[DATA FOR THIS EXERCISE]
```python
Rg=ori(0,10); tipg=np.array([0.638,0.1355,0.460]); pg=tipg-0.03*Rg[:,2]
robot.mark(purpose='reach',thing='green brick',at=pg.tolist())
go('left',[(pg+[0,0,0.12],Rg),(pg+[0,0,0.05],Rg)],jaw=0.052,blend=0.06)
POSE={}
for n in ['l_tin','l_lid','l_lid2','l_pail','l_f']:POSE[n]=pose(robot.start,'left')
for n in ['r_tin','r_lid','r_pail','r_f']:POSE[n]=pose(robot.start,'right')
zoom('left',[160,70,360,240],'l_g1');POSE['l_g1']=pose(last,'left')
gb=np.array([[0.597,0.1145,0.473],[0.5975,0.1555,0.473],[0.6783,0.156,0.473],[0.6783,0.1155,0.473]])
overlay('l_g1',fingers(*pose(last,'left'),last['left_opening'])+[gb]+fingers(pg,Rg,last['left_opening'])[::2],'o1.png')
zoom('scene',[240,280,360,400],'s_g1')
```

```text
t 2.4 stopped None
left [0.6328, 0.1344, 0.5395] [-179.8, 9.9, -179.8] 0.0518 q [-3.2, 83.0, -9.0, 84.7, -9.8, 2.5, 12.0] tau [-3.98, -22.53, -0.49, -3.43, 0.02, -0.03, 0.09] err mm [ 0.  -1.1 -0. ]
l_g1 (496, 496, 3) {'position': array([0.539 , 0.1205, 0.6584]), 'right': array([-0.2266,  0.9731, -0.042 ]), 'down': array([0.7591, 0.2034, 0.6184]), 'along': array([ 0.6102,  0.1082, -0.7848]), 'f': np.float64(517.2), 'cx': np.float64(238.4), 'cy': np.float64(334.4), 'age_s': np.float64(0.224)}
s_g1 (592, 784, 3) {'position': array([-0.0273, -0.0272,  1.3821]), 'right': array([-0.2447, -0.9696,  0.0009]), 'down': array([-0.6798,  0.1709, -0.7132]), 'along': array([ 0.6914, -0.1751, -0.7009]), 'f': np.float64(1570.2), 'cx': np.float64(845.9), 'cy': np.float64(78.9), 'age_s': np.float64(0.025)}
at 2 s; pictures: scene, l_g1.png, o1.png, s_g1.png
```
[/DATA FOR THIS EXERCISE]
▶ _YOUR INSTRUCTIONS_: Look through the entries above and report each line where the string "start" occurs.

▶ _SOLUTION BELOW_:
for n in ['l_tin','l_lid','l_lid2','l_pail','l_f']:POSE[n]=pose(robot.start,'left')
for n in ['r_tin','r_lid','r_pail','r_f']:POSE[n]=pose(robot.start,'right')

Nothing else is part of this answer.